There was a lot of Stainless-bashing in the 70s and 80s. I remember reading an article about Bo Randall talking about not liking Stainless because it was so hard on grinding wheels. Once the industry discovered belt grinders a lot of them changed their minds. It was a change, and you probably know how resistant to change some old codgers can be.

Here's the best argument I can think of: I work in a plant that cuts 52,000 lineal feet of paper a day, and we're a small plant. We use Stainless blades everywhere that I can think of, and we use a lot of Stainless in places where we are guiding paper over or around various things because of its abrasion resistance. The steels are all alloys that any knife guy would recognize as every-day cutlery steels.
 
I also believe that 60+ years ago times were simpler and the technology and research just wasn’t developed yet. But with the technology, research and knowledge of present times it has advanced by leaps and bounds and the powdered stainless steels are far above in performance and what it can do. In more recent time the traditional pocket knives have been dipping the toe into the new premium stainless steels but mostly they have been using the more affordable varieties for about 100 years now. So my personal opinion is that stainless is considered a traditional steel.

Yes carbon steel is still useful and has the nostalgia, patina and in certain applications is necessary but it has a limit to how it can perform. For some people carbon steel it is sufficient and that’s good for them, I have nothing against their choice.
 
Convince me that I’m being ridiculous, and that stainless steel is just fine for a traditional pocket knife.

You're being ridiculous, and that stainless steel is just fine for a traditional pocket knife.
I think your confident delivery has convinced me 🤣:thumbsup:

Now I can be content with my old Camillus-made Buck 301, and save myself the $80 I was considering spending on a Case CV stockman…
 
I think your confident delivery has convinced me 🤣:thumbsup:

Now I can be content with my old Camillus-made Buck 301, and save myself the $80 I was considering spending on a Case CV stockman…
I've got a large CS (Case's current designation for carbon steel) Case Stockman and the dye job and jigging are beautiful - but the blades have play, the sheepsfoot rubs the main blade, the edges definitely weren't as refined as I like, the pull on the main clip blade is awfully light (for a big knife) and none of the blades are very snappy.
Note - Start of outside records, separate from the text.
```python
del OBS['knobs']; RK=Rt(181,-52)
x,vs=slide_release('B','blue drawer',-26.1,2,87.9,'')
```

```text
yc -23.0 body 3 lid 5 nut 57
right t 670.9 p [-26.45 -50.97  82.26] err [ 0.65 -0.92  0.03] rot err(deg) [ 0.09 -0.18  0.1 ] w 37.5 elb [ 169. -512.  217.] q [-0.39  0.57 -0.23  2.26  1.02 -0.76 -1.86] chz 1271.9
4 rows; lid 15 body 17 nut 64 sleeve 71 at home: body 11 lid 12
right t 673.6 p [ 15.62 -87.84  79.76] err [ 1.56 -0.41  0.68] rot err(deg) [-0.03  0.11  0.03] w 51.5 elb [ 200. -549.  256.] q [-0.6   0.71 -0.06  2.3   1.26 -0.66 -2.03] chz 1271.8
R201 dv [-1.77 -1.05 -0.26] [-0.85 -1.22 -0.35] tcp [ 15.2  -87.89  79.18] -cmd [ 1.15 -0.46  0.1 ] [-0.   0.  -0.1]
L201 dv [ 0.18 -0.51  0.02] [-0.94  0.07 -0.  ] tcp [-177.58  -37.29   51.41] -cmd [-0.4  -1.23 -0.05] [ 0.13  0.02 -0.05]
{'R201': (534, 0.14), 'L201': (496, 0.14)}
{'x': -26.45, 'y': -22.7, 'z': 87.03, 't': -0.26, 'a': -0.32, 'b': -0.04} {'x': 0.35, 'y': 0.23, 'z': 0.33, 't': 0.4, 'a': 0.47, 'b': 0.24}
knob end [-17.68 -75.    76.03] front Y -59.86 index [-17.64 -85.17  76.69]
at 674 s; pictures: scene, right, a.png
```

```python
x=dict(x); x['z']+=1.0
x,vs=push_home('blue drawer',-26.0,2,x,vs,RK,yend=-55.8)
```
Sample group of one, so do with that info what you will, but on my example the type of steel used is, for me, of the least concern.

If they could resolve those issues, while I'd still prefer carbon, I'd take one in stainless.
 
What a strange question, it first appeared to me. But of course, it depends where and when your own starting point with knives commenced.

Personally, I cannot abide a carbon blade - I can smell it, and it makes me feel it’s dirty, and, the very last thing I’d use to cut up and eat an apple with, for example. There are many though, who are more than happy to use a heavily patina’d blade for cooking preparation and the like.

Even if I go back to when I was a kid, many years ago, kitchen knives were stainless and the ‘cheaper’ steels were used for garden tools etc.

For very many years, medical instruments have always been stainless steel, for obvious good reason.

Today, we have high carbon and stainless steels of all sorts - steels to pick and choose whatever task you’d like them for, with particular thanks to powdered steel technology.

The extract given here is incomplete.